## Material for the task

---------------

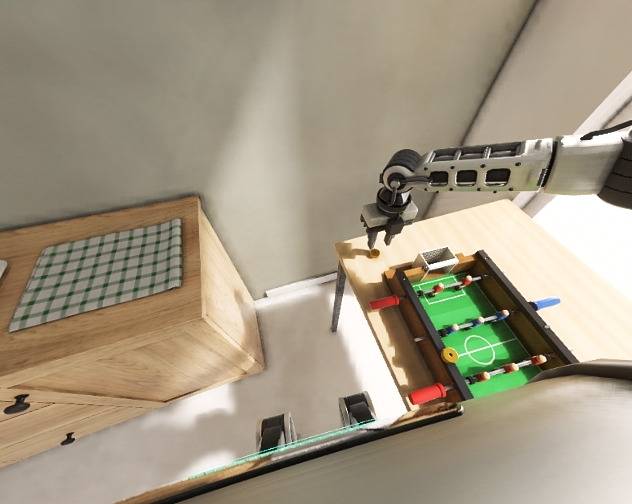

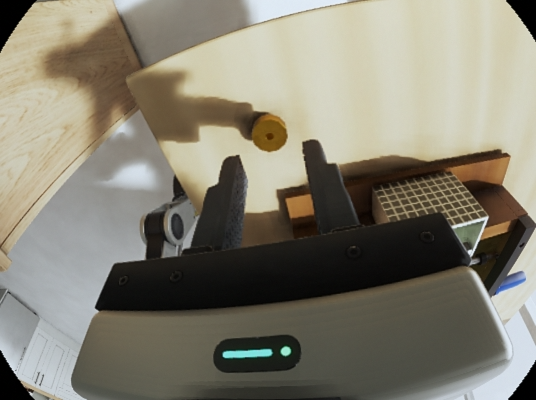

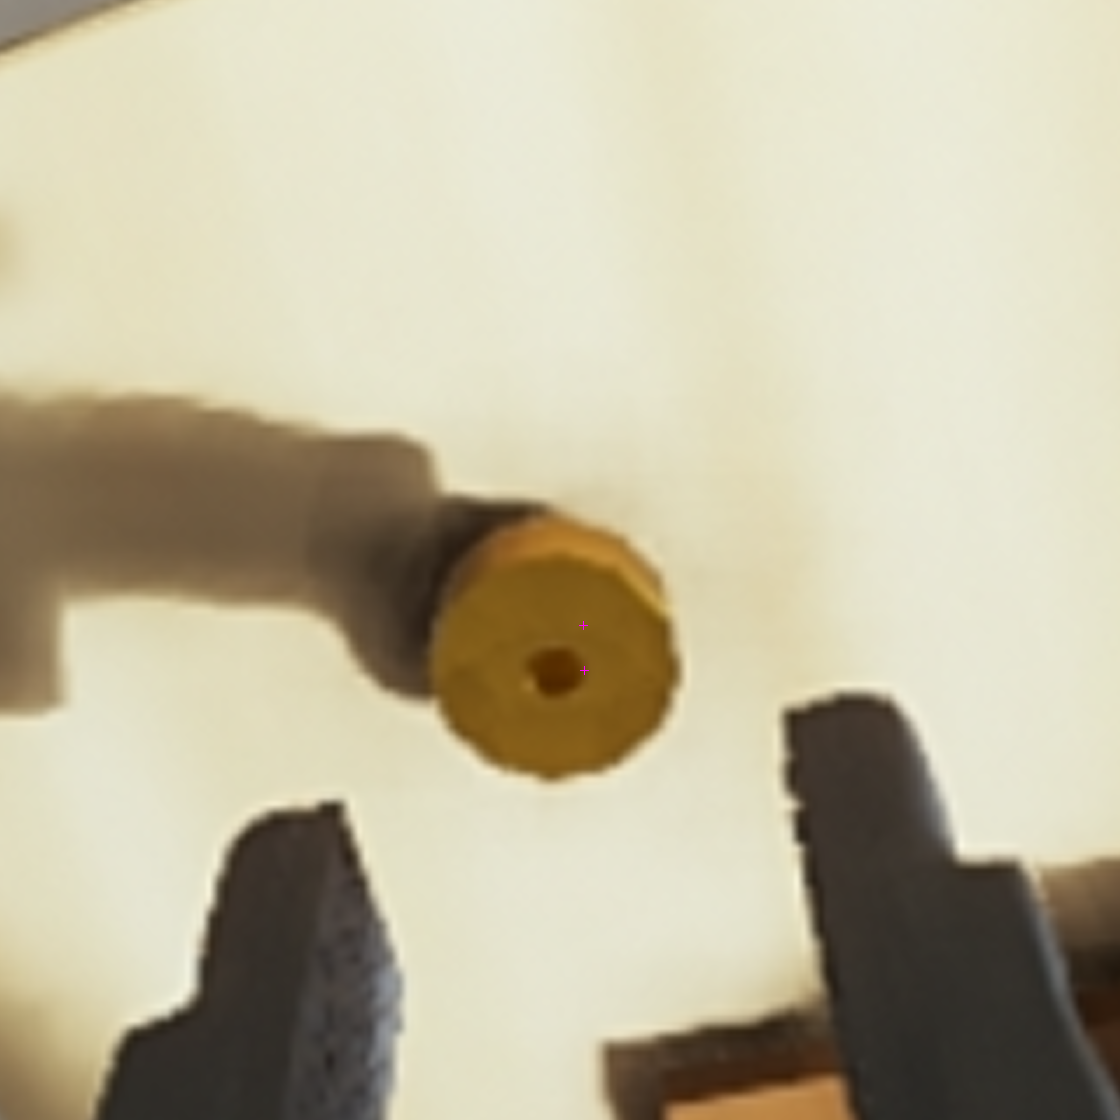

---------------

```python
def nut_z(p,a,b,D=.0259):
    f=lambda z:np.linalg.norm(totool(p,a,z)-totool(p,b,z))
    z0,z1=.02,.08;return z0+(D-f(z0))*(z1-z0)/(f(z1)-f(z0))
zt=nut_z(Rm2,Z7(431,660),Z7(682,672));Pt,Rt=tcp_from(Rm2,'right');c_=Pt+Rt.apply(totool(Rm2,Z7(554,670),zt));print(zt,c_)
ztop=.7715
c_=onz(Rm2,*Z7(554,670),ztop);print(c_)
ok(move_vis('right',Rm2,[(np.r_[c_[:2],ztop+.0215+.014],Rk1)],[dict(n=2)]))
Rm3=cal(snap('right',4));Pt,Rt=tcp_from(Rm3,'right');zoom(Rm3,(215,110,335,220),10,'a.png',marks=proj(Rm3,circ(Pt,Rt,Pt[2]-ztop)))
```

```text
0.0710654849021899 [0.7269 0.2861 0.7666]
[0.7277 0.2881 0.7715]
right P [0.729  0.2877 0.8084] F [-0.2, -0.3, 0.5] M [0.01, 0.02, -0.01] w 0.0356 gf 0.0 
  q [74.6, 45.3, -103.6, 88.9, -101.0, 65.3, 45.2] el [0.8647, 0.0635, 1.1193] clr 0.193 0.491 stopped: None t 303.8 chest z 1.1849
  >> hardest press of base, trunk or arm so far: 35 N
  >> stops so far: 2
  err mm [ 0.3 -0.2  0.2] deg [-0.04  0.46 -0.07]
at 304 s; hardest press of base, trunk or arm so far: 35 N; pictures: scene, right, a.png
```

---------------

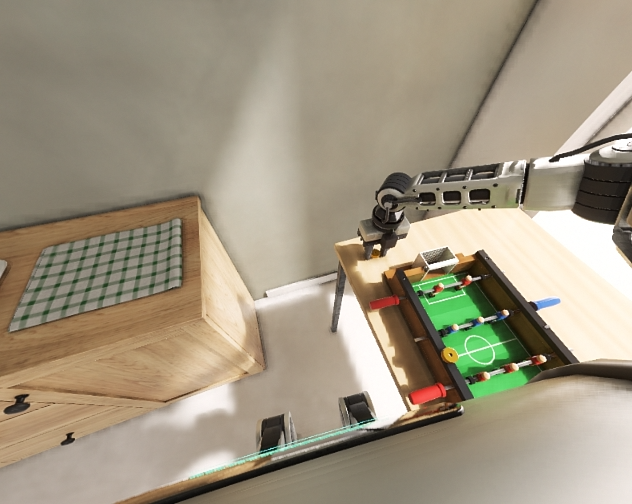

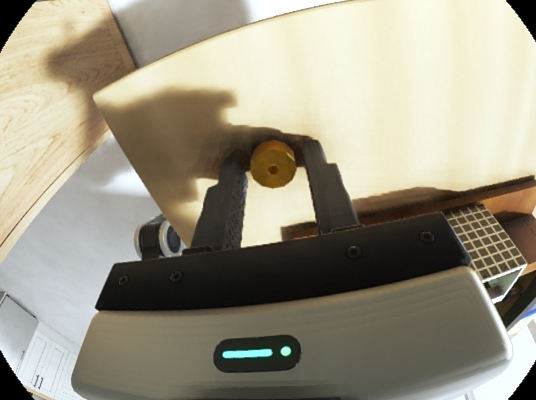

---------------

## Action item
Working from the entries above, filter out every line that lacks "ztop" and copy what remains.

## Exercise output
ztop=.7715
c_=onz(Rm2,*Z7(554,670),ztop);print(c_)
ok(move_vis('right',Rm2,[(np.r_[c_[:2],ztop+.0215+.014],Rk1)],[dict(n=2)]))
Rm3=cal(snap('right',4));Pt,Rt=tcp_from(Rm3,'right');zoom(Rm3,(215,110,335,220),10,'a.png',marks=proj(Rm3,circ(Pt,Rt,Pt[2]-ztop)))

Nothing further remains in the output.